Posted by: FixedWing | Oct 25, 2008 7:10:32 AM

Wow, thanks Steven. That CT story is amazing. Should there ever be a statute of limitations on INFORMATION?

Posted by: Alan Childress | Oct 25, 2008 8:05:13 AM

How can there be a statute of limitations in information? Once it is out there, it is impossible to take back. Even if she were successful in seeking to have the various jurisdictions delete their reports, it still will be readily available by those organisations on the Internet which cachet this data. The genie will not go back in the bottle.

Ms. Shea’s real complaint is not against the publication of this information, but rather, the ready availability of this information.
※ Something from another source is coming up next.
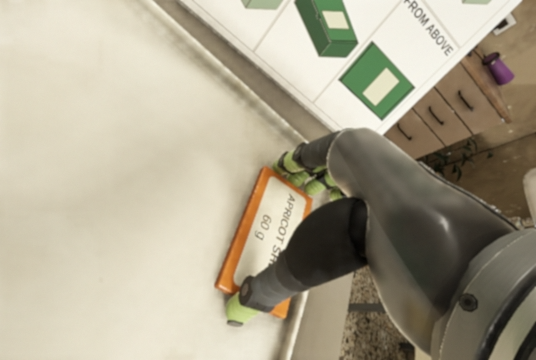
Ms. Shea took appeals from those decisions and there are published cases. No one is talking about razor blading the reporters. Lawyers will still be able to find the cases via Westlaw and Lexis. Only those who lack the resources to find those cases would be affected. So her argument is really against the free flow of information. And for once, I have to agree with Mr. Bowler. The information is made available for a reason.

Actually, I find myself in Ms. Shea’s position. I have been similarly disciplined by New York and the District of Columbia following discipline in Connecticut. New York published a case about me which showed me in a poor light. The District of Columbia Board on Professional Responsibility did likewise, only in that report I look even worse. Then the Bar Counsel published a synopsis of their report in the Washington Lawyer which was even more one-sided than that. The District of Columbia Bar is a captive bar and the Court of Appeals has so far stood behind their man.

The only problem is that the Connecticut discipline is still under appeal. So what happens now if the Connecticut discipline is vacated by the appellate court? How is the damage to my reputation to be undone? As Ms. Shea points out, reports of disciplinary action are almost guaranteed to destroy a career.